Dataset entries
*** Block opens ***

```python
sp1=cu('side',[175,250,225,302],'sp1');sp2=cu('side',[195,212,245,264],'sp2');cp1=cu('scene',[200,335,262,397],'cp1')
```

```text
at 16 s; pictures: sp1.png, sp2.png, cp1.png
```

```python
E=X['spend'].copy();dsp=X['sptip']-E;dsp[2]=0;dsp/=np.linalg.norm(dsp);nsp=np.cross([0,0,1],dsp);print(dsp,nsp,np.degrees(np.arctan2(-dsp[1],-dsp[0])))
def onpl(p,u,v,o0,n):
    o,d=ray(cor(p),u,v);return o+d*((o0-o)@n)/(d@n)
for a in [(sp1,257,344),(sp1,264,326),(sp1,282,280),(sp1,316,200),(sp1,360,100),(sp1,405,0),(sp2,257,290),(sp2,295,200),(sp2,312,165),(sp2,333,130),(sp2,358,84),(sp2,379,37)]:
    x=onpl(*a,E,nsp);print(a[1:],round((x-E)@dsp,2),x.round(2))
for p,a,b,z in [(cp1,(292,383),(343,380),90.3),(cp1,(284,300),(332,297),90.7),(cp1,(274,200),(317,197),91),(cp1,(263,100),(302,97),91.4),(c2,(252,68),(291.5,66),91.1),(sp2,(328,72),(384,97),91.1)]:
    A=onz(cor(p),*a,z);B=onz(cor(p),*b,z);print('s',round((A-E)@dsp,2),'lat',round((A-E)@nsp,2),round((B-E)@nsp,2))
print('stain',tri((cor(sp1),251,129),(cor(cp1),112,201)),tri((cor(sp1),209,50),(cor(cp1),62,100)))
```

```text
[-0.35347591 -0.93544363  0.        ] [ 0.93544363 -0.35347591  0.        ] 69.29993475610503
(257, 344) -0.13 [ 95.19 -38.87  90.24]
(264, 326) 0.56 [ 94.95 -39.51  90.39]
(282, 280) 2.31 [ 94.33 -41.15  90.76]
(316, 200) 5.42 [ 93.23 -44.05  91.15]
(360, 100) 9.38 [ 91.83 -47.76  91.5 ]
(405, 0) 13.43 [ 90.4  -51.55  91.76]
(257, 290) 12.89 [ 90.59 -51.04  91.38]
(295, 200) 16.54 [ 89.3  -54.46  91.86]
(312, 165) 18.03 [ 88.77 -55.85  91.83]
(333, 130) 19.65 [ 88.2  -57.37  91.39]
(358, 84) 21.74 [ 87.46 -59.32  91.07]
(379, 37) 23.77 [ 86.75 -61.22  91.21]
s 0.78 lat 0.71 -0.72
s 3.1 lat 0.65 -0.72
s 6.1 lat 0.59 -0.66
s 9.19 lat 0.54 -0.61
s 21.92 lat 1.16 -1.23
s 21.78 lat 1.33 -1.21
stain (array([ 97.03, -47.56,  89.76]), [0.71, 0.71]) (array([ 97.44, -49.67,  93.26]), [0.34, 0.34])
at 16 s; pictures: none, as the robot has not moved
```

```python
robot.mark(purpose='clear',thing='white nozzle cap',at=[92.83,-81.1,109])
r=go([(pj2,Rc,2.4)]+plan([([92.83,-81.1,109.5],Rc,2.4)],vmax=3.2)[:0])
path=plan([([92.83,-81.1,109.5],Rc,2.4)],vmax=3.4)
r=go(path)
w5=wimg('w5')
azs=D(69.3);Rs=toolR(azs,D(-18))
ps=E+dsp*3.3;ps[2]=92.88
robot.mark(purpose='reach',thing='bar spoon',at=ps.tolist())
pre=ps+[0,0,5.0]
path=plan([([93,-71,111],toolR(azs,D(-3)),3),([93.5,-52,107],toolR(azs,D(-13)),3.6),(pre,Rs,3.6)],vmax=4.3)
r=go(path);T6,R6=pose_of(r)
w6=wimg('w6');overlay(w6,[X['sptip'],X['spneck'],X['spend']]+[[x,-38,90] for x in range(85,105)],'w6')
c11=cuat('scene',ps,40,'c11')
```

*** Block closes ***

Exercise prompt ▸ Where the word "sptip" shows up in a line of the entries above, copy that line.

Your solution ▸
E=X['spend'].copy();dsp=X['sptip']-E;dsp[2]=0;dsp/=np.linalg.norm(dsp);nsp=np.cross([0,0,1],dsp);print(dsp,nsp,np.degrees(np.arctan2(-dsp[1],-dsp[0])))
w6=wimg('w6');overlay(w6,[X['sptip'],X['spneck'],X['spend']]+[[x,-38,90] for x in range(85,105)],'w6')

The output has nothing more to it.